List of Hebrew Bible manuscripts
A Hebrew Bible manuscript is a handwritten copy of a portion of the text of the Hebrew Bible (Tanakh) made on papyrus, parchment, or paper, and written in the Hebrew language. (Some of the Biblical text and notations may be in Aramaic.) The oldest manuscripts were written in a form of scroll, the medieval manuscripts usually were written in a form of codex. The late manuscripts written after the 9th century use the Masoretic Text. The important manuscripts are associated with Aaron ben Asher (especially Codex Leningradensis).
The earliest sources (whether oral or written) of the Hebrew Bible disappeared over time, because of the fragility of media, wars, (especially the destruction of the First and Second Temples), and other intentional destructions. As a result, the lapse of time between the original manuscripts and their surviving copies is much longer than in the case of the New Testament manuscripts.
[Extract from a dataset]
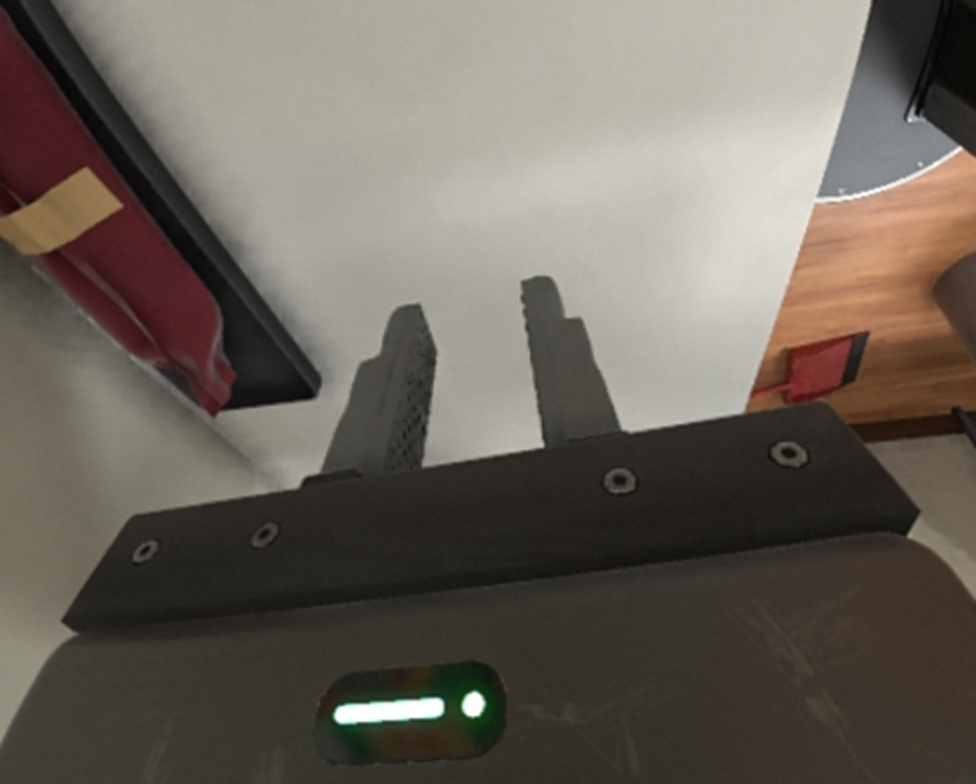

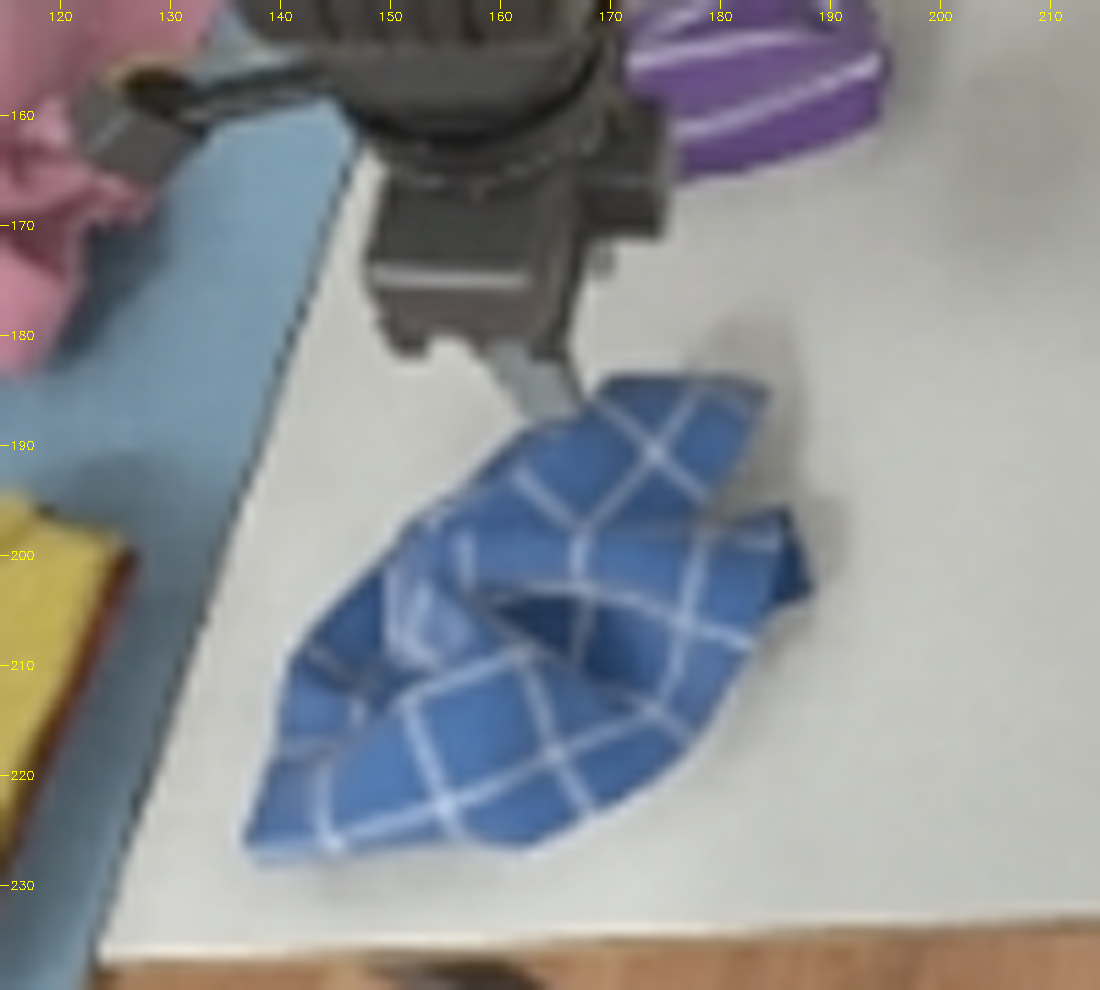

The first list of the Old Testament manuscripts in Hebrew, made by Benjamin Kennicott (1718–1783) and published by Oxford in 2 volumes in 1776 and 1780, listed 615 manuscripts from libraries in England and on the Continent. Giovanni Battista de Rossi (1822–1894) published a list of 731 manuscripts. The main manuscript discoveries in modern times are those of the Cairo Geniza (c. 1890) and the Dead Sea Scrolls (1947). In the old synagogue in Cairo were discovered 260,000 Hebrew manuscripts, 10,000 of which are biblical manuscripts. There are more than 200 biblical manuscripts among the Dead Sea Scrolls, some of them were written in the Paleo-Hebrew alphabet. They were written before the year 70 CE. 14 scroll manuscripts were discovered in Masada in 1963–1965.
Codex Leningradensis is the oldest complete manuscript of the Hebrew Bible in Hebrew. Manuscripts earlier than the 13th century are very rare. The majority of the manuscripts have survived in a fragmentary condition.
Proto-Masoretic from Second Temple period
- Severus Scroll (named for the Roman Emperor who restored this scroll, reportedly seized from the Temple in Jerusalem, to the Jewish community in 220), a lost manuscript of early 1st century CE, only a few sentences are preserved by Rabbinic literature
- Paleo-Hebrew Leviticus scroll
Proto-Masoretic from "Silent Period" (2nd-10th century)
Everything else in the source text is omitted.